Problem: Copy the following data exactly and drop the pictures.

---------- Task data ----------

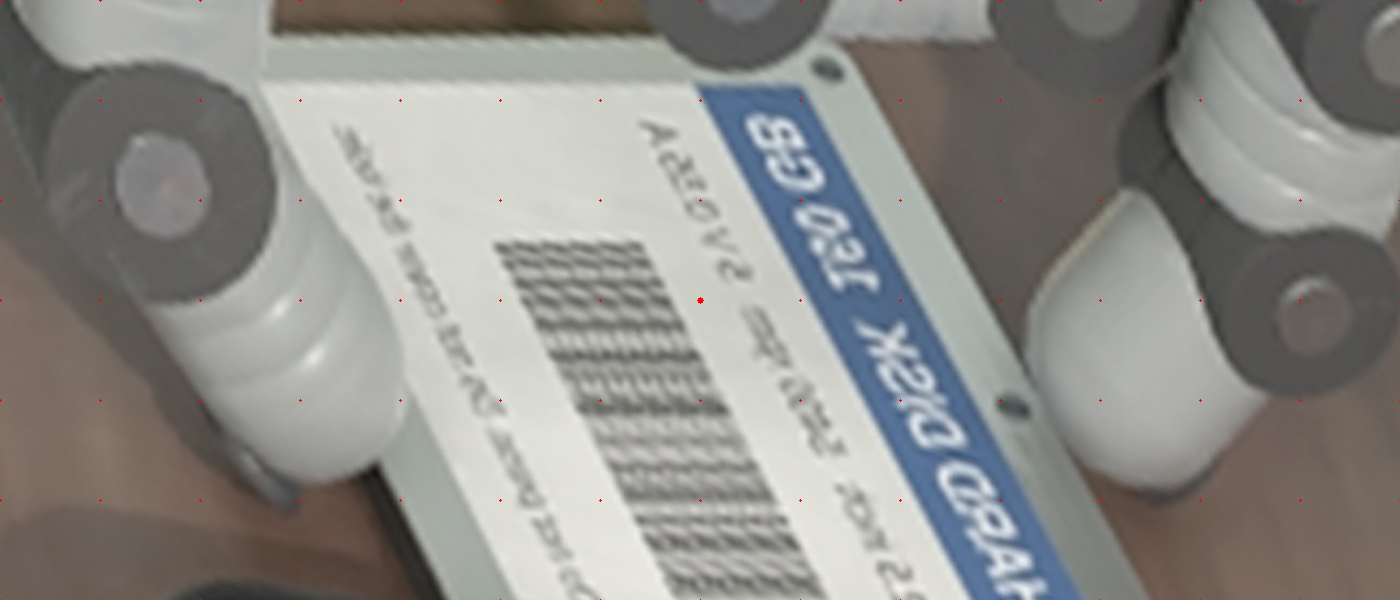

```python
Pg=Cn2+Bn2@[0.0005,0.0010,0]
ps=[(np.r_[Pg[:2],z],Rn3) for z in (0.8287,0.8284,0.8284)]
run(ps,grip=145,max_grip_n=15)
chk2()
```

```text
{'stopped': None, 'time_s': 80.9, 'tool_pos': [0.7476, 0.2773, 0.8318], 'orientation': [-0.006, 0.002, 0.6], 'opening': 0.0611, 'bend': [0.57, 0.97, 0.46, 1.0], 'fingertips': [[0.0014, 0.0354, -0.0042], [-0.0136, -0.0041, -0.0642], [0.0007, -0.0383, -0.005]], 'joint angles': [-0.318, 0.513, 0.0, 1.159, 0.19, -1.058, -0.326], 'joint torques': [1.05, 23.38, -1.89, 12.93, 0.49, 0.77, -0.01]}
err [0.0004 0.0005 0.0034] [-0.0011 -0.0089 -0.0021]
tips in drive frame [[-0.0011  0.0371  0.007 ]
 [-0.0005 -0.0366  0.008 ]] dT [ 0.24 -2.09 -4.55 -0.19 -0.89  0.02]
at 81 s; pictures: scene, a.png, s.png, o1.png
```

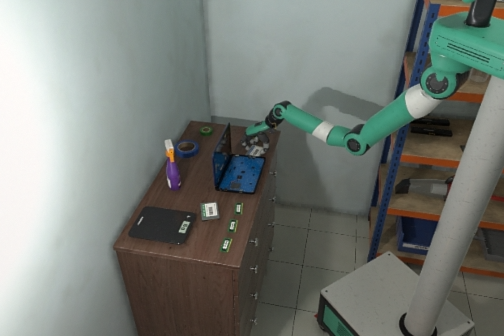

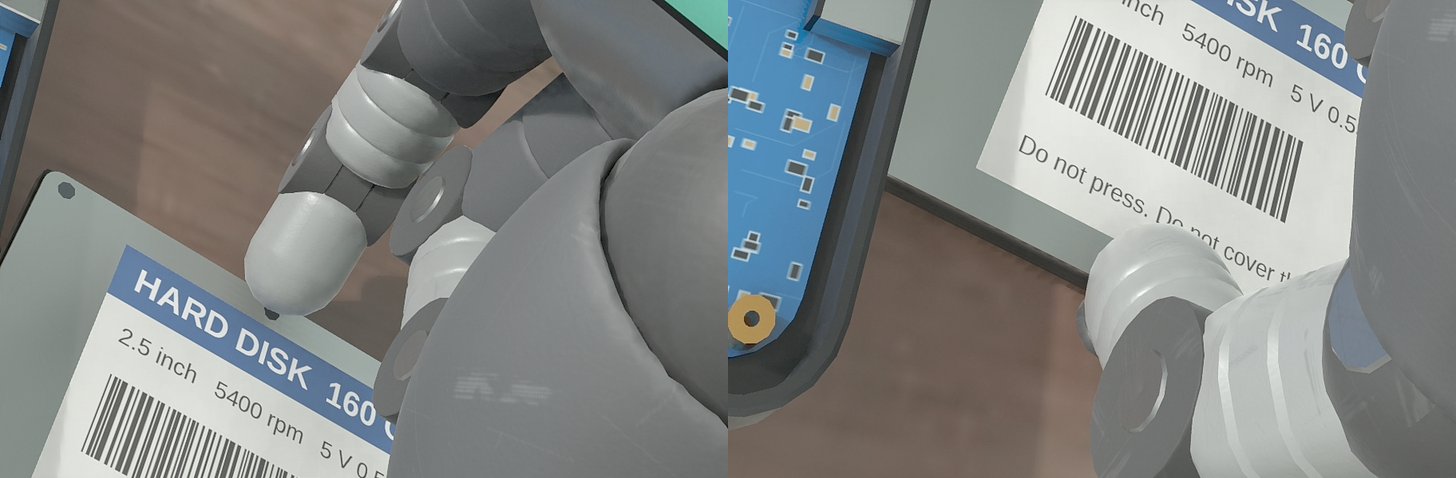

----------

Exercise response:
```python
Pg=Cn2+Bn2@[0.0005,0.0010,0]
ps=[(np.r_[Pg[:2],z],Rn3) for z in (0.8287,0.8284,0.8284)]
run(ps,grip=145,max_grip_n=15)
chk2()
```

```text
{'stopped': None, 'time_s': 80.9, 'tool_pos': [0.7476, 0.2773, 0.8318], 'orientation': [-0.006, 0.002, 0.6], 'opening': 0.0611, 'bend': [0.57, 0.97, 0.46, 1.0], 'fingertips': [[0.0014, 0.0354, -0.0042], [-0.0136, -0.0041, -0.0642], [0.0007, -0.0383, -0.005]], 'joint angles': [-0.318, 0.513, 0.0, 1.159, 0.19, -1.058, -0.326], 'joint torques': [1.05, 23.38, -1.89, 12.93, 0.49, 0.77, -0.01]}
err [0.0004 0.0005 0.0034] [-0.0011 -0.0089 -0.0021]
tips in drive frame [[-0.0011  0.0371  0.007 ]
 [-0.0005 -0.0366  0.008 ]] dT [ 0.24 -2.09 -4.55 -0.19 -0.89  0.02]
at 81 s; pictures: scene, a.png, s.png, o1.png
```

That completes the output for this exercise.